Caesar remained faithful to the Populares program. He relied on the army, the equestrians, and the plebs, continuing to distribute bread, organize public feasts, and create jobs. Veterans received land in Italy and the provinces, and the provincial elite was actively involved in governance. As Theodor Mommsen noted, Caesar created a "democratic monarchy"—a regime where the traditional aristocracy lost power, but broad layers gained significant benefits. Sulla, with his dictatorship and terror, sought to restore the dominance of the senatorial aristocracy. Caesar, with his dictatorship and mercy, wanted to completely abolish this power, restructuring the republican mechanism for himself. If the broad masses tolerated Sulla's power, they genuinely rejoiced at Caesar's power.

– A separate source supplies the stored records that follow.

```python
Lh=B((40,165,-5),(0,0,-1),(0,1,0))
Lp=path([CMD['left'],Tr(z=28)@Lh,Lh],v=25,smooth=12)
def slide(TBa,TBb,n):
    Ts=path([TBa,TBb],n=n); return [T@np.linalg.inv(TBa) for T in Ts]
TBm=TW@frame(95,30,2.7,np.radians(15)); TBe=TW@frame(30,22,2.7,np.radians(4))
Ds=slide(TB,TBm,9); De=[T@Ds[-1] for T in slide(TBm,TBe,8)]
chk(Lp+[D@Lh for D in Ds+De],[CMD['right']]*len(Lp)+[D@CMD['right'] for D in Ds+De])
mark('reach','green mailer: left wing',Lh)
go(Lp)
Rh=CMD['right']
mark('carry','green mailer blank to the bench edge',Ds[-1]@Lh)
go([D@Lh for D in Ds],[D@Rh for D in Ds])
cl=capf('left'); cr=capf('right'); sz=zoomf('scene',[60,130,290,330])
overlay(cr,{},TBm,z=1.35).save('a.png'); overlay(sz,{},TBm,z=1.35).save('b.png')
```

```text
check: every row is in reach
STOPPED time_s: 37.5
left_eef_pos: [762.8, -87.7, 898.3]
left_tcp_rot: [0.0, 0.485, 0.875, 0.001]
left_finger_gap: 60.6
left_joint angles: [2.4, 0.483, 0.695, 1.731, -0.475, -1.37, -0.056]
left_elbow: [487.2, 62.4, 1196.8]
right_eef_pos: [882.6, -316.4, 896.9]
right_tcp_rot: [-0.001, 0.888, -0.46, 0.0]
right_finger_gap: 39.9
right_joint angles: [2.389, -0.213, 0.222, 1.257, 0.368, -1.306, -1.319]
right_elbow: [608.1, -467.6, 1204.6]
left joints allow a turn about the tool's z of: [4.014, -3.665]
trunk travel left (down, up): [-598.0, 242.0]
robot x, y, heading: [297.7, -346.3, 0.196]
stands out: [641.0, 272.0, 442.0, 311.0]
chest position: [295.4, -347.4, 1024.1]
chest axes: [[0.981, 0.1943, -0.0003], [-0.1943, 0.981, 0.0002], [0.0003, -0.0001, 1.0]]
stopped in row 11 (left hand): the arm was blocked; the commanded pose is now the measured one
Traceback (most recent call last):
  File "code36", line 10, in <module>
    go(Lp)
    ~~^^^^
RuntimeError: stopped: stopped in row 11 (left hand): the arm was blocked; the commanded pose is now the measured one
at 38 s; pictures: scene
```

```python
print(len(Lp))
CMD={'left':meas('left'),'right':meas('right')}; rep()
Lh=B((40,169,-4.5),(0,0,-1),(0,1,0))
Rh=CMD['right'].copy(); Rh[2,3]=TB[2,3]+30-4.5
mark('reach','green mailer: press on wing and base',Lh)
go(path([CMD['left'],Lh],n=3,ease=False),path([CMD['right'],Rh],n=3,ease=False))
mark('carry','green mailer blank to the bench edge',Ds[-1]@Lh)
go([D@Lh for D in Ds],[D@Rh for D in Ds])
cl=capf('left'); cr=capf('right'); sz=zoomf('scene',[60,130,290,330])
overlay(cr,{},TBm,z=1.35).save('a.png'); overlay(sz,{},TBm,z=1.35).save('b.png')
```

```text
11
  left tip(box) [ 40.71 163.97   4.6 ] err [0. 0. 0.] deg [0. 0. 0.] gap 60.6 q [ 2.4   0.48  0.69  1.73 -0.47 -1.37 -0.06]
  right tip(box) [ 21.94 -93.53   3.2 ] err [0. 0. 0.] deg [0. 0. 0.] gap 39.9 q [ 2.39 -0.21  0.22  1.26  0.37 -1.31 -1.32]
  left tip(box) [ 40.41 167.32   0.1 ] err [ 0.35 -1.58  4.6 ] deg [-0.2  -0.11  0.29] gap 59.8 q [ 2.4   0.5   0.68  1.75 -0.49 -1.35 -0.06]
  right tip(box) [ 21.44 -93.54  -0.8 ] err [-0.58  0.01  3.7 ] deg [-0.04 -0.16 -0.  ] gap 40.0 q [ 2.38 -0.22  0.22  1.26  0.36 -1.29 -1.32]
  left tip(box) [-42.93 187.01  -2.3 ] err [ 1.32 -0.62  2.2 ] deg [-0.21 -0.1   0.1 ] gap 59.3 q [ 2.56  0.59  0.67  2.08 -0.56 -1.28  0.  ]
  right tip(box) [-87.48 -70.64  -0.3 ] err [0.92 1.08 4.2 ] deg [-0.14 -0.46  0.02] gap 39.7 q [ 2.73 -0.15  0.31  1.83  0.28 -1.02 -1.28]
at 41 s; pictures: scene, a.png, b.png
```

Caesar planned even greater transformations and intended to start a grand war with Parthia. But these plans were not destined to come true. The nobility harbored fear and hatred for the reformist dictator. A conspiracy against him matured, led by the once-pardoned Marcus Junius Brutus and Gaius Cassius Longinus. It seemed Caesar deliberately ignored numerous warnings of the impending assassination. On March 15, the fateful "Ides of March," the dictator, at the height of his power, was stabbed in the Curia of Pompey.

The Death of Caesar. Jean-Léon Gérôme, 1867

However, the assassins did not offer a clear political alternative and were soon forced to flee Rome—the murder of the beloved dictator provoked the fury of the broad masses. Caesar's heir became his grandnephew Octavian, who was destined to deify Caesar, avenge Brutus and Cassius for the death of his adoptive father, and, after winning several civil wars, transform the Roman Republic into an Empire.

The Optimate Sulla discredited the dictatorship in the eyes of the "lower classes," while the Popularis Caesar discredited it for the "upper classes." Now, for all Romans, it was associated with tyranny. Therefore, Octavian would reject the idea of an open dictatorship. His sole power would be secured by traditional republican magistracies and control over the provinces. He would create the illusion of "restoring the Republic" for the Romans, calling himself the "first citizen," as the Romans could not tolerate an open king or tyrant over themselves. Thus, although Caesar was not the founder of the Empire, he became the direct predecessor of its real creator—Octavian Augustus.